Амвросий грыз яблоко и слушал рассказ Сюзанны.

— Поклюй виноградику, — он пододвинул тарелку с кистями бледно-желтых ягод. — Ты полагаешь, они наладят ищеек по нашему следу?

Сюзанна задумчиво вертела ягоду у губ, слегка надкусывала, пробуя сок языком.

— Да, — сказала она после некоторого молчания. — Они будут вынюхивать все, что касается нас. Они думают теперь только о своем спасении. Они готовы заплатить любую цену и пролить сколько угодно чужой крови, чтоб замедлить свое духовное угасание.

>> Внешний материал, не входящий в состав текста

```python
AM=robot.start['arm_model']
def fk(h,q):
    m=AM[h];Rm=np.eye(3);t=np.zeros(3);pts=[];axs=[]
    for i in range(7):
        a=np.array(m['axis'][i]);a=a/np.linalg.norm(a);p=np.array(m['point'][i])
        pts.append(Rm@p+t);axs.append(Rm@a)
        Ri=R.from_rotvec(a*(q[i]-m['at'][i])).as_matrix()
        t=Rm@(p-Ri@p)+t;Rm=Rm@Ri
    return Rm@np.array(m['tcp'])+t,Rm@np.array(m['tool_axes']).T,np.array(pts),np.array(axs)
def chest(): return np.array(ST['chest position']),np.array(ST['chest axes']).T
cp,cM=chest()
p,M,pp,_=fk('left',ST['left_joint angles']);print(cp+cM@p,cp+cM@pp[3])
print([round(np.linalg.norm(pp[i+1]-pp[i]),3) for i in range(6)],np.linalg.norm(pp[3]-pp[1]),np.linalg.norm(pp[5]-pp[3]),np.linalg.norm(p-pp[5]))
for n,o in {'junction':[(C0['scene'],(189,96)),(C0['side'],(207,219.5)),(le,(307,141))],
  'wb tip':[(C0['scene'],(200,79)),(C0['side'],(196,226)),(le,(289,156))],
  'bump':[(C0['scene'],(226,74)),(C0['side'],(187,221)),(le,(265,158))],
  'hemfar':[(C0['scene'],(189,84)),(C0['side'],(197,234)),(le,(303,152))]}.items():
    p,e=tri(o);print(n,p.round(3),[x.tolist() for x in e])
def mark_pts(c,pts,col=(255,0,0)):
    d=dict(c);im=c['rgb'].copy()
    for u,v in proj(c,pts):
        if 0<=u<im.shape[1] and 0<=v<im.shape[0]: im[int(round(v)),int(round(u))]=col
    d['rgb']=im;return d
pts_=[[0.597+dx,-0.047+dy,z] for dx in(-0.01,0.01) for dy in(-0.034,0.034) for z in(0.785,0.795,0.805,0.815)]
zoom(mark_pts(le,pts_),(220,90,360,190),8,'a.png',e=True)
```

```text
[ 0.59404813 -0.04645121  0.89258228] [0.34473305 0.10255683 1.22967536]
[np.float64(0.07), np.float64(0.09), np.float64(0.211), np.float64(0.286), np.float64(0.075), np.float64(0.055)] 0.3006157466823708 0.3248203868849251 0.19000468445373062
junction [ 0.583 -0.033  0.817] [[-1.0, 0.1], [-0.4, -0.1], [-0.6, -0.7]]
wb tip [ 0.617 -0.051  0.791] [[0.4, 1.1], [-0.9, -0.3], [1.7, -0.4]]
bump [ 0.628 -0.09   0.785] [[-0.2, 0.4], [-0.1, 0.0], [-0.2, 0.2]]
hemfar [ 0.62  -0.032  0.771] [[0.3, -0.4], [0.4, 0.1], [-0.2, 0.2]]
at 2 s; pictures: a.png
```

— Они не успеют, — сказал Амвросий, — у них нет столько крепких голов, сплошное гнилье.... А что твой постоялец Иван, никак себя не высветил?

— В нем что-то другое, — сказала Сюзанна. — Я не очень-то верю его астрономическим увлечениям. Возможно, это прикрытие.

— А он не на коммунистов старается? — пытливо посмотрел Амвросий на Сюзанну.

— Только не это, — уверенно отвергла она. — Большевики для него безразличны, как и любая партия единомышленников, это я чувствую безошибочно. Для подсадной утки он слишком просторен внутри и слишком умен, хотя пытается скрыть и то, и другое.

— Может, он просто бзикнутый?

— Тоже нет, он весьма рационален. Этакий холодный, закрытый интеллект. Замкнутый, с броневой защитой логики... Скорее — это я говорю в качестве предположения — он всего лишь одинокий путник в поисках философского камня.

— Ну да, ну да, — размыслил Амвросий, — ты всегда была добра к людям.... Какие-нибудь книги в его обиходе ты заметила? Что он читает?

— Ничего систематического, чисто случайный набор книг и журналов. Да, еще заметно: отсутствуют детективы и любовные романы.

— А он не пользуется сеансами интеллектуализации в районной поликлинике?

— Нет, кто ж ему выдаст талоны на интеллектуализацию?

— Да, конечно. А чем занята Лидия?

— В отделе здравоохранения добывает статистику дебилизации за последнее десятилетие.

— И что это нам даст?

— Очень много! — рассмеялась Сюзанна.

Доктор был по обыкновению своему мрачен. Не шутил, как это делают профессиональные, хорошо оплачиваемые врачи. Не жонглировал напускным оптимизмом. Таких скептиков, как он, обычно не любят, но таким доверяют больше, чем остальным.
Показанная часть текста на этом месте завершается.